For traditional portraits where you have a model standing and posing sure, but what about candids? Or less malleable subjects like small children? IMO fast AF can often be a factor in capturing a unique unplanned moment or expression, even with posed models, a quick laugh or a certain look, if you're not pre-focused you may miss it with a slow to focus lens.

I don't think anyone has suggested that portraits can only be of the headshot type in this thread. Personally for anything with more than say half body in the shot, I like a bit shorter focal length. For full body shots or group shots, I like 25mm or 17mm, sometimes even 12mm if its a large group. So a good prime(25/1.4, 17/1.8, 12/2) or a 12-XX 2.8 zoom is what I will grab in those situations.

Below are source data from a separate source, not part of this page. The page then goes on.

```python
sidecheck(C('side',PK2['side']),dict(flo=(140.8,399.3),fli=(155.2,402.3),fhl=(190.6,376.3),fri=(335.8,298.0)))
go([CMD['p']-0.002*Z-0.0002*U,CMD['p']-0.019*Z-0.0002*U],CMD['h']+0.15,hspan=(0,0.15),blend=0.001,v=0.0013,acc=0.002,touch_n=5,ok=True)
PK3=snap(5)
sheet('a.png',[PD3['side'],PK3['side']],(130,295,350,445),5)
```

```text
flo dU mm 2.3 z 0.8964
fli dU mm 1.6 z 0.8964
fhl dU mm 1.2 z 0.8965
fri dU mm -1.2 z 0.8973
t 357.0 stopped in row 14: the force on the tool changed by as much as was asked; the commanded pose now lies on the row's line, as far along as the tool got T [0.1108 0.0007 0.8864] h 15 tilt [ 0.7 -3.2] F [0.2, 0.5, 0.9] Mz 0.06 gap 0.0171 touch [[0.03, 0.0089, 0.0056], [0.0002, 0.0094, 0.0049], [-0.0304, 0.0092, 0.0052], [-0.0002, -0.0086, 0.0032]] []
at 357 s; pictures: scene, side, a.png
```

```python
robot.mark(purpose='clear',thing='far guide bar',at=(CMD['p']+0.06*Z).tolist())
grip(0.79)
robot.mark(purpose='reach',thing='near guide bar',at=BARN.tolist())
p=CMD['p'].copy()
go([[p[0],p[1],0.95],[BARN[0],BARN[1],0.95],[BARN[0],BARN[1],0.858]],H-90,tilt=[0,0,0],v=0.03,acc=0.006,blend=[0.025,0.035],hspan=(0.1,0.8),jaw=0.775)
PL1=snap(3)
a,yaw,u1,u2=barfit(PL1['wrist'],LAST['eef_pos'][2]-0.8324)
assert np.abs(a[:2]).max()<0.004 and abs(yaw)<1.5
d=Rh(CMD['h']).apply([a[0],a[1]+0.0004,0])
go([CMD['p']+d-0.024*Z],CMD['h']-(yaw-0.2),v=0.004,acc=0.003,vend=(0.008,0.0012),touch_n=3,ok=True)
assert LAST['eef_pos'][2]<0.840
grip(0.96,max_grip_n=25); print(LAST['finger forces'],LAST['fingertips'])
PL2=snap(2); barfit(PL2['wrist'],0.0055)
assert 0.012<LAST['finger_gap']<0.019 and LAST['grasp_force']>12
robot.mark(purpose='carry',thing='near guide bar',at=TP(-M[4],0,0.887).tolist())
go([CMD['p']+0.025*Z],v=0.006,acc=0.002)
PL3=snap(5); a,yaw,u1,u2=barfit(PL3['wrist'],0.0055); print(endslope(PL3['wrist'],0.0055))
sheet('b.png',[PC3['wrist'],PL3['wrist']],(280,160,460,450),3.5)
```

Now, to the OP: If I wanted a prime for portraits, I would go 45mm, Nocticron or 75mm (I own all three and they are excellent). The 45 is a fantastic choice for the money, and the 75 is very good but you need to have quite a lot of working distance, to get a full body in the frame at 75, you need to be outside or in a very large indoor space. Of all 3 I like the Nocticron the best, because I get the working distance that I prefer with an 85mm-equiv and the shallow DOF like the 75.

If I wanted a zoom for the extra versatility, I would go with the Pana 35-100/2.8 because of the small size, weight, and fast AF. I don't see anything extra the 50-200 would give me for portraits over the 35-100 (portraits at 100+ (200mm-equiv) mean you need to have a huge amount of working space, and you're so far from your subject that its difficult to communicate, not sure its really useful for anything other than press/paparazzi style shooting), though it may make a good wildlife/general purpose telephoto lens going all the way out to 200mm.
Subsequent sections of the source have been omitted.